Polyester High Gloss - The Classic Piano Finish

The classic high gloss piano finish on modern instruments is a polyester lacquer with the famous mirror gloss ‘still water’ finish. This maintenance-free hard finish is a resin coating of polyester and is selected for its high wear resilience compared with traditional gloss finishes. Polyester is highly praised for its to high impact threshold, and tolerance to wear abrasion, chemicals and moisture.

If your piano is finished in polyester high gloss, there may be some need for polishing, sanding, repairing small chips or more significant damage repair. Additionally to polishing your piano with the gloss finish, polyester high gloss lacquer may be refinished in a brushed satin finish for a gentle sheen.

Piano Polyester Repairs

Damage to your piano? Big or small, we can help. Small nicks, deep scratches or a more significant impact – such as a crushed corner – can be repaired. The degree of repair required will determine if it can be an onsite repair or at our workshops. For clear gloss with wood veneer, it may be necessary to re-veneer the damaged area. For a solid gloss such as black, white or other – we can repair without need to re-veneer. Deep scratches, chips and dents are cut out and filled with polyester, planed back, sanded and polished. Deep dents, smashed corners or crushed edges will need to be cut away and rebuilt with timbers before then being fill repaired or resprayed. We have onsite and offsite facilities for polyester spray repairs. This is highly specialised work and not a standard procedure for a bodyshop or automotive smart repair.

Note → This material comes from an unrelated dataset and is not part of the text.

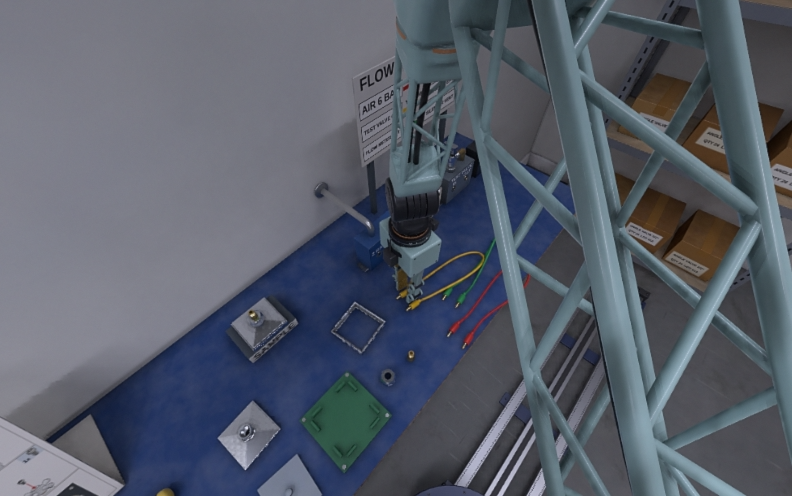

Cabinet Hardware Polishing

Hinges, cabinet screws, castors, locks, retainers, fallboard letterset (logo), pedals and perimeter bolts can be highly polished to a perfect mirror finish and protected with a coat of metal lacquer. Some customers may prefer a ‘brushed’ or ‘satin’ finish.

Rotary polisher with a twisted lambswool mop in use on a clear high gloss polyester lacquer finish

Sanding and Polishing

High wear areas of the piano will become scratched with ‘skating’ and dulled with micro abrasions. This can usually be wet sanded and buffed to a scratch-free result. Provided there is sufficient coating thickness a flawless ‘new’ finish is achieved from the original coating. 

A process of sanding with good extraction and a special finishing disc (superior to wood and automotive types) at grades deemed necessary to remove imperfections, with refinements through to pre-polishing stage. Compounding and polishing follows to bring up the deep lustre and glass like gloss of the polyester lacquer.


Naturals (white keys) are usually topped with acrylic on modern pianos. The surface will become scratched, creating an opportunity for a superb finish to be restored. The sides of the naturals will be scraped clean also, removing years of dirt and oils which have discolored the sides of the spruce keys which are exposed when the adjacent keys are depressed.

Sharps (black keys) are with a 12mm keytop made of phenolic resin, ebony, or composite. The spruce key itself, beneath the 12mm top, sides of the keys are painted black. This paint can be reapplied to cover the worn area, so the spruce is not visible on a sharp. While phenolic resin keytops usually only require cleaning, the ebony or composite keytops can be sanded, stained and sealed.